Volgens verschillende voorspellingen neemt het vrachtverkeer tegen 2030 toe met 50 procent. Onze nu al verzadigde wegen kunnen dat niet aan. Minister Weyts zet daarom stevig in op alternatieven voor wegtransport, zoals de binnenvaart én het spoor. Maar de discussie over de IJzeren Rijn-spoorverbinding met het Ruhrgebied wordt al lang verlamd door de tegenstelling tussen twee verschillende tracés. De resultaten van de nieuwe studie, die de haalbaarheid van een ‘derde weg’ bewijst – van Antwerpen via Mol en Hamont naar Roermond en Venlo en vervolgens de Duitse grens over tot in Viersen – kunnen de impasse doorbreken.
Lichtpunt in mobiliteitsdebat
De uiteindelijke kosten-batenanalyse zal trouwens nog gunstiger uitvallen voor het alternatieve tracé.
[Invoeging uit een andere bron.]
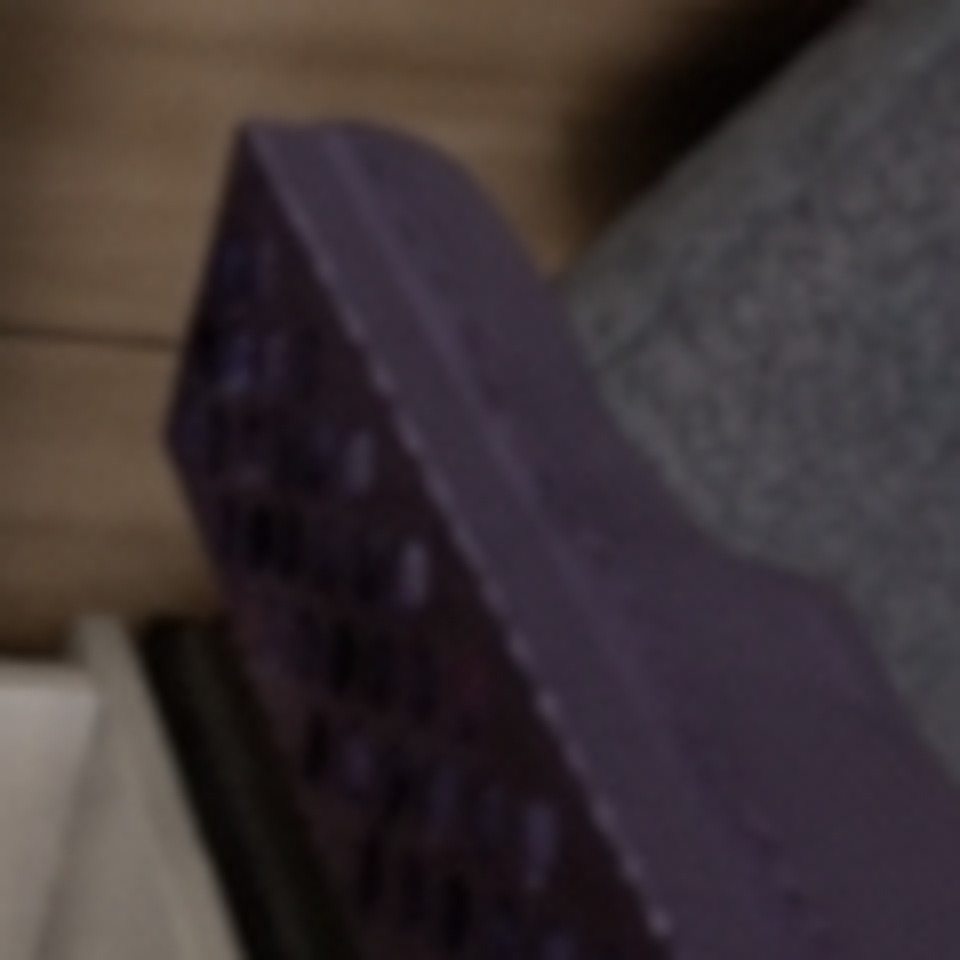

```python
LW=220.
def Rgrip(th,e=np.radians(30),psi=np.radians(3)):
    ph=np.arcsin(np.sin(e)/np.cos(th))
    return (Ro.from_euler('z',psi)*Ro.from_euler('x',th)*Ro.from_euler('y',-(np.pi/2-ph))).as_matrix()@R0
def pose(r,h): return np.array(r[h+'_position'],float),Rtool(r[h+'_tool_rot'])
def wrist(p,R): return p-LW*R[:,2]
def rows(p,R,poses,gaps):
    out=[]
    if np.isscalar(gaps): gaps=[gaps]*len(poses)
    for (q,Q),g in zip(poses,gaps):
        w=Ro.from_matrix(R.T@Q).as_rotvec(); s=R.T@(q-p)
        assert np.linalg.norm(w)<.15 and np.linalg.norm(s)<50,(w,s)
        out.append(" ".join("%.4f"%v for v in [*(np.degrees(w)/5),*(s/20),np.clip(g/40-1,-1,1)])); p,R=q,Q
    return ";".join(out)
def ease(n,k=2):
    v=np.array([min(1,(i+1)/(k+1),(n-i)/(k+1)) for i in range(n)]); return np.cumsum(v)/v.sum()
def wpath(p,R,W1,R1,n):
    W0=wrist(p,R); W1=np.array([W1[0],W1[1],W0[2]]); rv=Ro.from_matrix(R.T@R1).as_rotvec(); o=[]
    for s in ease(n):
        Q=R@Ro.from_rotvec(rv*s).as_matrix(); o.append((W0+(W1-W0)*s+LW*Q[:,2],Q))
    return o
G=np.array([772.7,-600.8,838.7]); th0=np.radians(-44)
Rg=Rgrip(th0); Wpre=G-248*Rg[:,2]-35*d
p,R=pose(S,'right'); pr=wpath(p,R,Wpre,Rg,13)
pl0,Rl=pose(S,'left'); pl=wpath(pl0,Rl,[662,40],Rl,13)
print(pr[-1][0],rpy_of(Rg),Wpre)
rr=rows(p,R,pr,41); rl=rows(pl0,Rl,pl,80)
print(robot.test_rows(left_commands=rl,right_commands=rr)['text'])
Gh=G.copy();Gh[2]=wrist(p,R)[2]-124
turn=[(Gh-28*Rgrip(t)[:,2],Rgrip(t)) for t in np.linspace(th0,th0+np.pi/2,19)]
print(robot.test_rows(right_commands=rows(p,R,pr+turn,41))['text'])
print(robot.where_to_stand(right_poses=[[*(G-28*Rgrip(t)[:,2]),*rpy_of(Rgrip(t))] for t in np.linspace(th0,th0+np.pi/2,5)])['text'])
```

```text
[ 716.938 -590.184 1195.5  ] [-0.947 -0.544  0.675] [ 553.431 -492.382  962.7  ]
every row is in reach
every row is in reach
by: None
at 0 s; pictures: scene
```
De positieve gevolgen voor milieu en mobiliteit zijn immers nog niet meegenomen in de studie. “Een extra spoorverbinding met het Ruhrgebied zorgt voor minder vrachtwagens op onder andere de E17, de E19, de E313 en de E314”, besluit Weyts. “Dat is een belangrijk lichtpunt in de hele mobiliteitsdiscussie. We zetten alles op alles om vrachtwagens weg te halen van de weg. Samen met minister-president Geert Bourgeois neem ik nu het initiatief voor diplomatiek overleg dat de IJzeren Rijn definitief op de sporen moet zetten.”